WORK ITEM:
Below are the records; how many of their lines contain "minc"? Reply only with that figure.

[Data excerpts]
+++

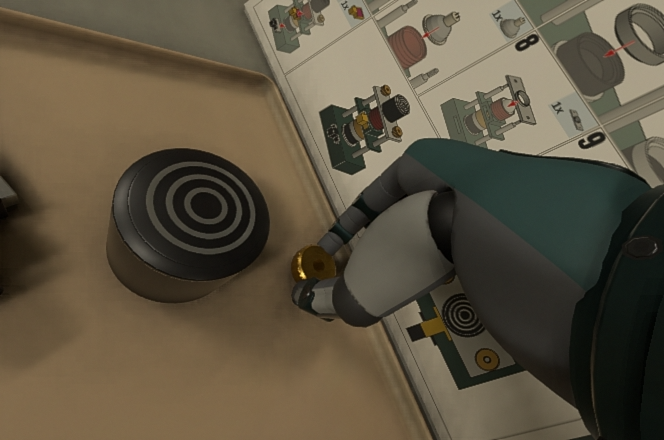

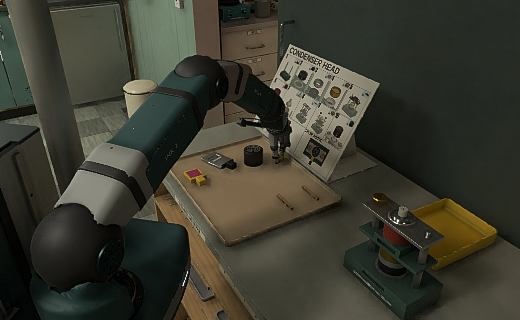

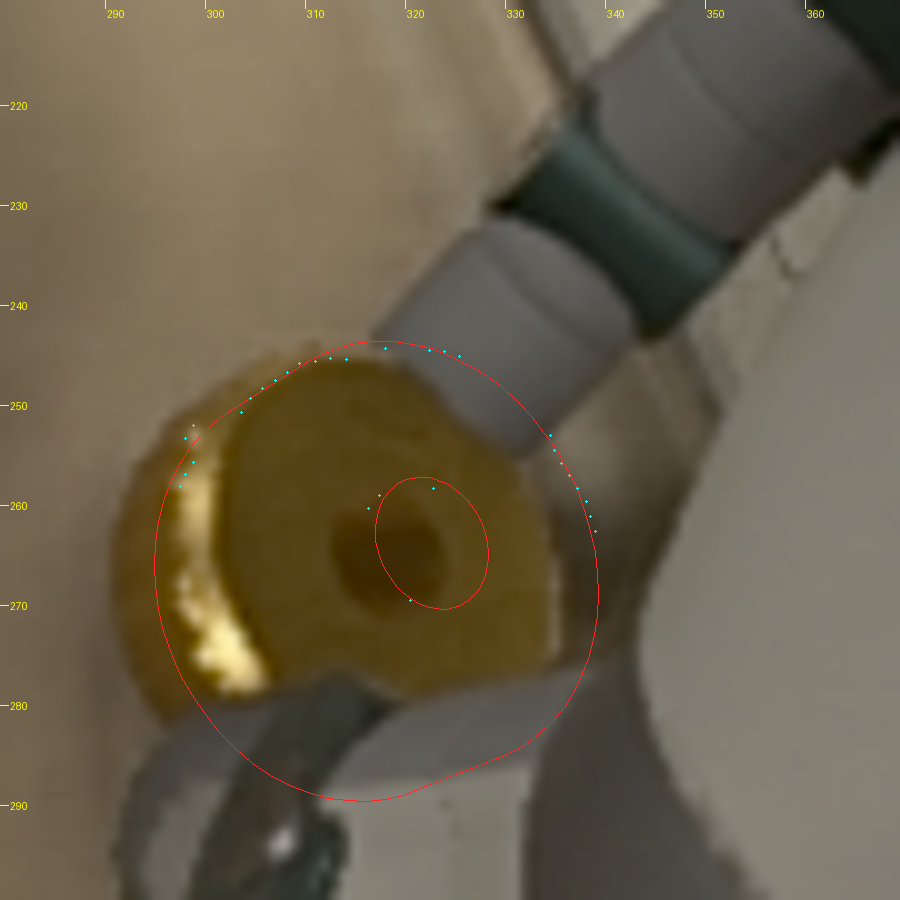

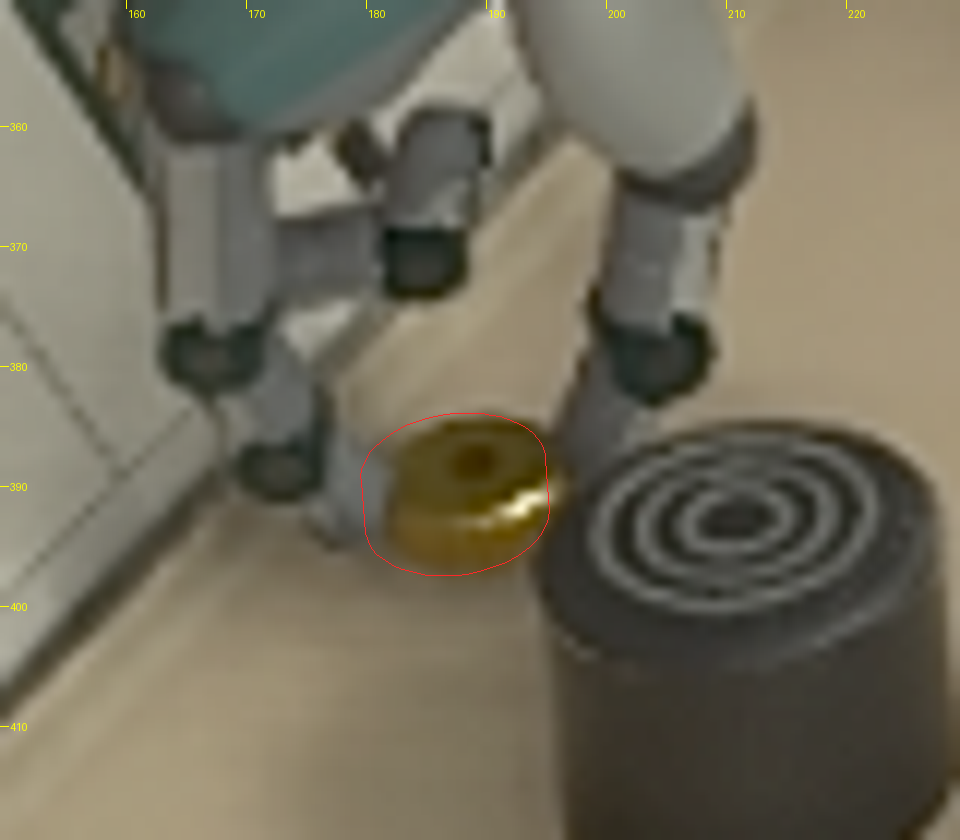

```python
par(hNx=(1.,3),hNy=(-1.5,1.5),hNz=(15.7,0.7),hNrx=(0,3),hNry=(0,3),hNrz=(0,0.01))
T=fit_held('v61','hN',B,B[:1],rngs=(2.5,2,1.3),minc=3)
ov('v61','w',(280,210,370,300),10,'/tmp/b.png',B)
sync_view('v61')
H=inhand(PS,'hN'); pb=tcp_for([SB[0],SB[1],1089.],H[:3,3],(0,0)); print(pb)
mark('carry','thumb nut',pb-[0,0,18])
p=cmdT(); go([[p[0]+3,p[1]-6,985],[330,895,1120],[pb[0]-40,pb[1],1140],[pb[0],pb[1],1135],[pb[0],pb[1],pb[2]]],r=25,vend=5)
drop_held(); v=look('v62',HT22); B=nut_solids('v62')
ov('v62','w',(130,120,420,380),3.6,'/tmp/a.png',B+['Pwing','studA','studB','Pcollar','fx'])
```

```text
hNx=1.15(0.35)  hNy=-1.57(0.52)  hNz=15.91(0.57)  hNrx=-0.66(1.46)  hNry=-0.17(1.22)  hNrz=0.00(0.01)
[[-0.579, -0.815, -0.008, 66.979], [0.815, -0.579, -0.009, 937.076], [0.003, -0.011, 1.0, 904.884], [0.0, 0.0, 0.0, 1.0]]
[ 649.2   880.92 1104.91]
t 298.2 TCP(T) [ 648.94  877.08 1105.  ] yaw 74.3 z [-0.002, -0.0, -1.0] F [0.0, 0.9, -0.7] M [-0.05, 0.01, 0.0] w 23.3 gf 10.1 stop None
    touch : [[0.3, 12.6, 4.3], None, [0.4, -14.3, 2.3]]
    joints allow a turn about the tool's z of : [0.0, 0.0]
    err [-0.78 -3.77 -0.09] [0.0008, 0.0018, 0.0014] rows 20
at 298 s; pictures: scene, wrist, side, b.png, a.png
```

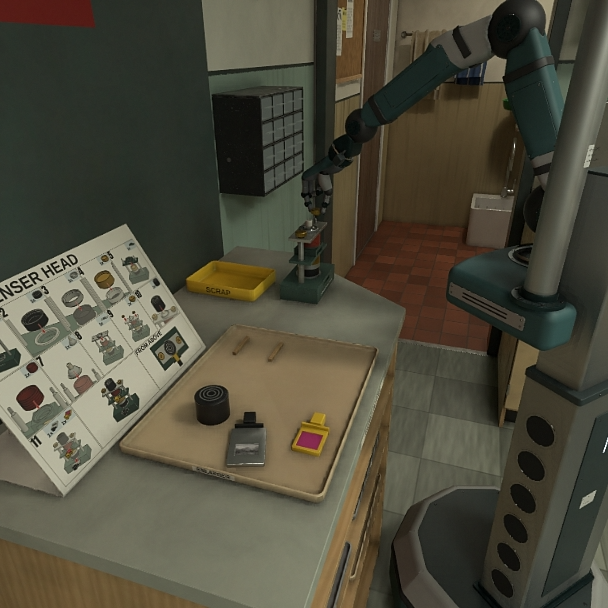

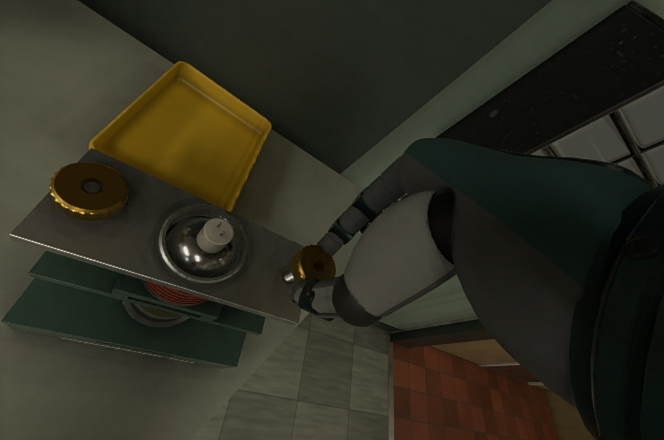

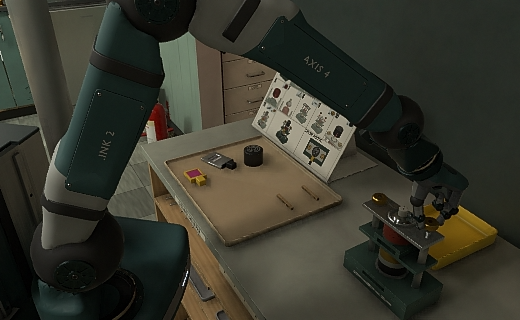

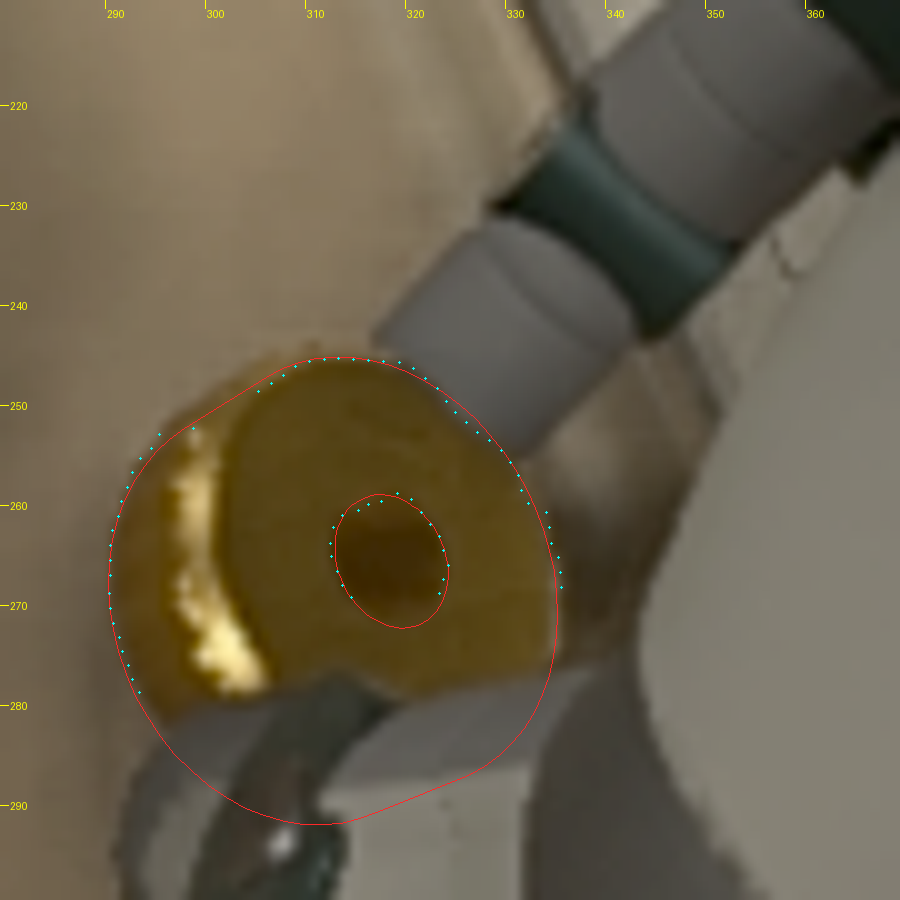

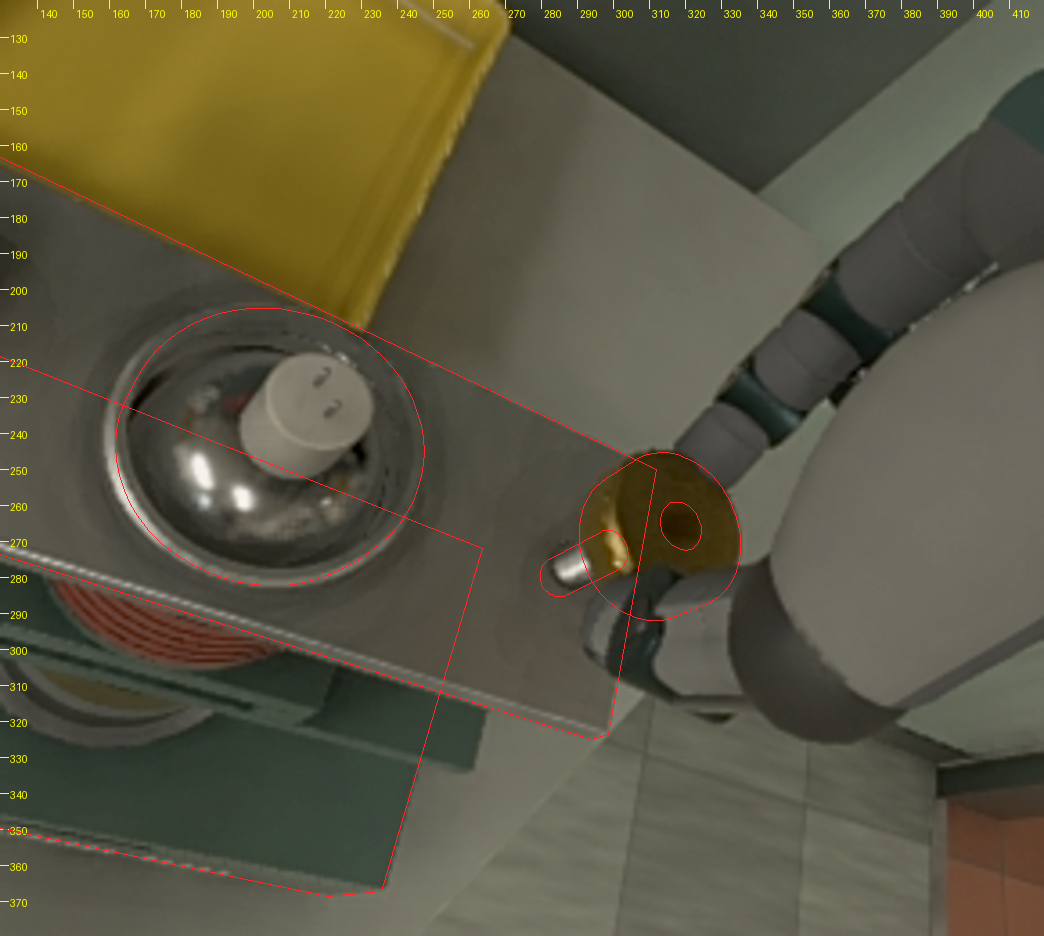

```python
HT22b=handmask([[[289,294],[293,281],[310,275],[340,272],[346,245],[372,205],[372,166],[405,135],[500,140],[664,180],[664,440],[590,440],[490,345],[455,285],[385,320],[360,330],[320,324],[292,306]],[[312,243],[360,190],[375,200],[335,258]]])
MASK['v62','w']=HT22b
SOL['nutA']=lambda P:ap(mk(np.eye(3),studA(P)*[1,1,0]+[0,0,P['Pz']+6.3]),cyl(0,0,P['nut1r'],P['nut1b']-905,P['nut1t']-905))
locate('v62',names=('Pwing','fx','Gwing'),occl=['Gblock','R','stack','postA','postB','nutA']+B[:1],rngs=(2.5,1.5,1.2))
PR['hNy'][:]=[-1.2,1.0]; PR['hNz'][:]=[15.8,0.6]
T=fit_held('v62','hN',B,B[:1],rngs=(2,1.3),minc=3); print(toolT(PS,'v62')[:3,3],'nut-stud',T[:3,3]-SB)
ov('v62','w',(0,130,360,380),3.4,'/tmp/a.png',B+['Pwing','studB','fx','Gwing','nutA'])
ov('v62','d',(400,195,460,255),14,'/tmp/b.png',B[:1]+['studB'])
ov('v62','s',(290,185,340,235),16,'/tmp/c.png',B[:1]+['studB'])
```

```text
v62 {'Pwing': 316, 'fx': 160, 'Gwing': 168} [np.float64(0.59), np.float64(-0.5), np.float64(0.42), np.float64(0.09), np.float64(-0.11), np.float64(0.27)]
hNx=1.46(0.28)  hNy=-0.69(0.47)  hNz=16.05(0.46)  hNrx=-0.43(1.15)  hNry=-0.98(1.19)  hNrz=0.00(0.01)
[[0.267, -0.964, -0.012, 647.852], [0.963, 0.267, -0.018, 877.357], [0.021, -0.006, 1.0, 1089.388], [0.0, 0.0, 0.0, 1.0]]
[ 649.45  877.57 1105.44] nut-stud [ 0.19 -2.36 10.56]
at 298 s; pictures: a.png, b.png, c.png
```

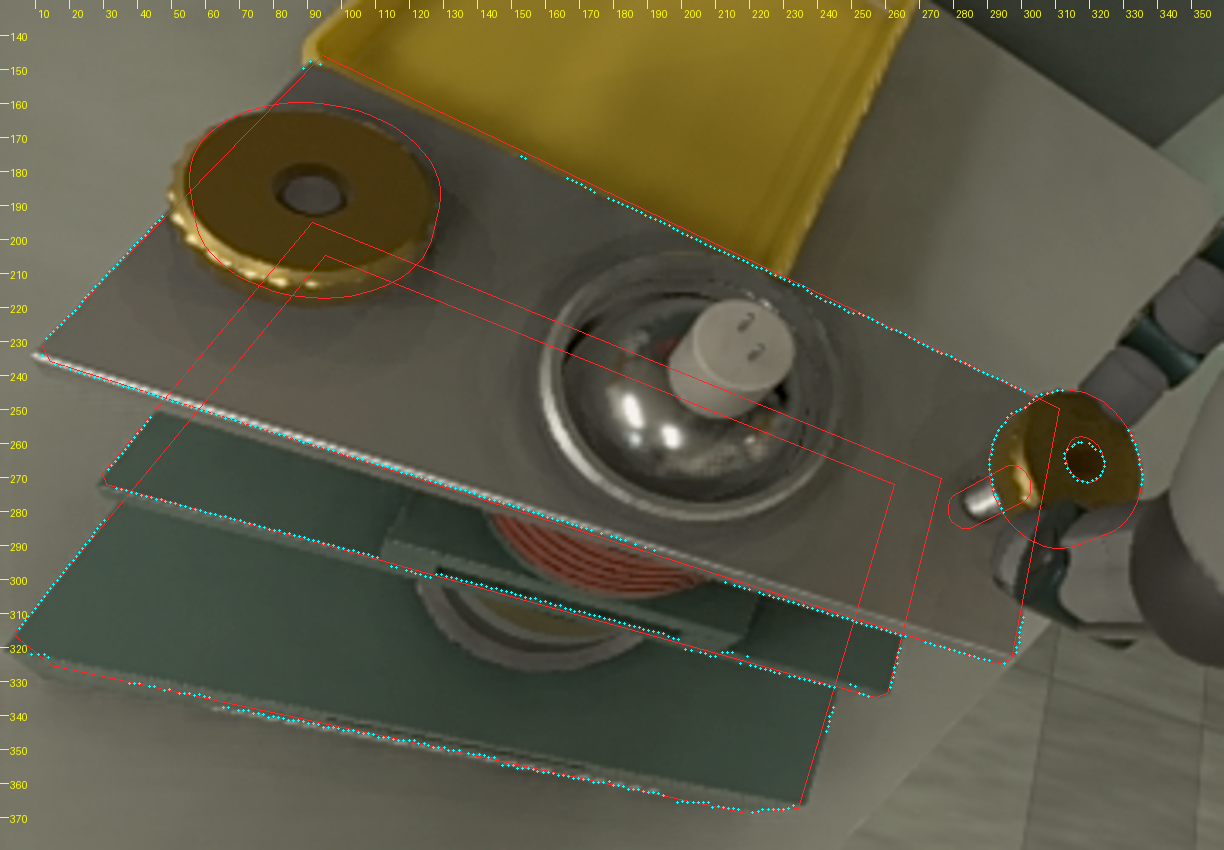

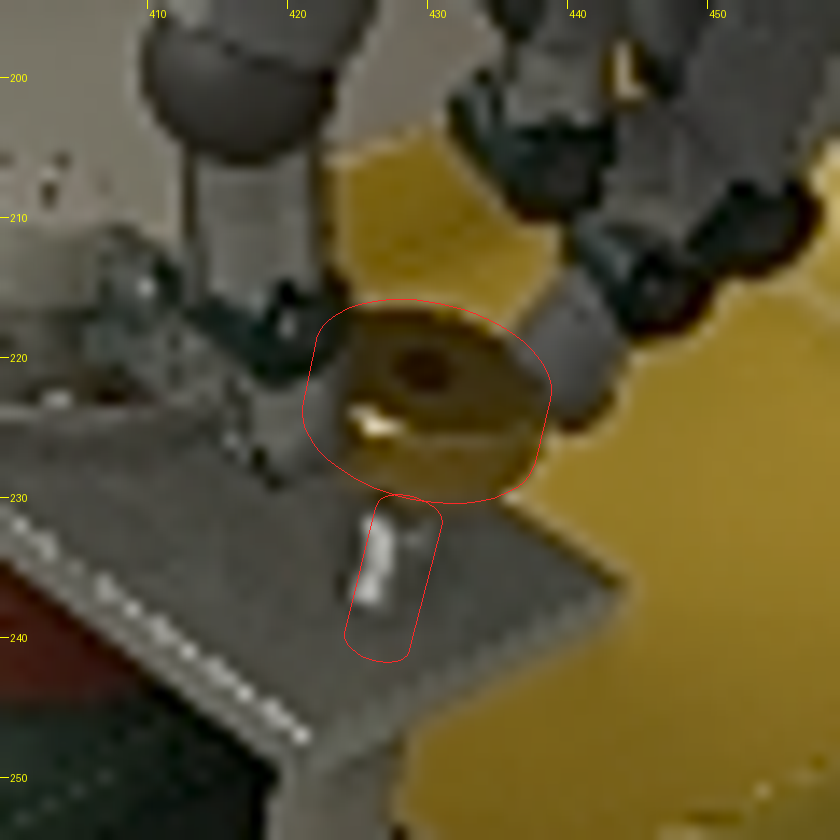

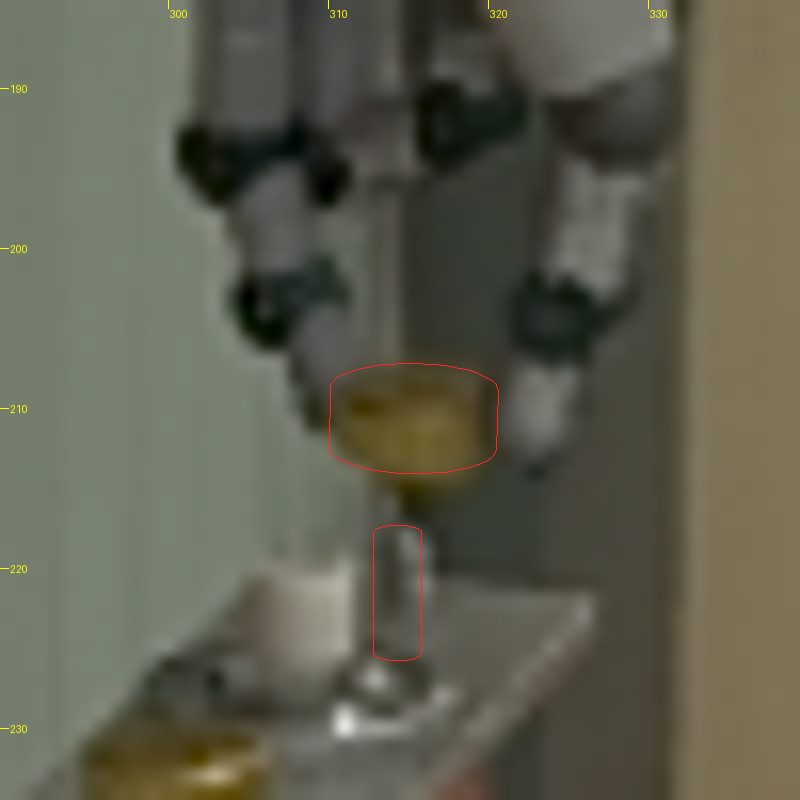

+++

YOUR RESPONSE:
2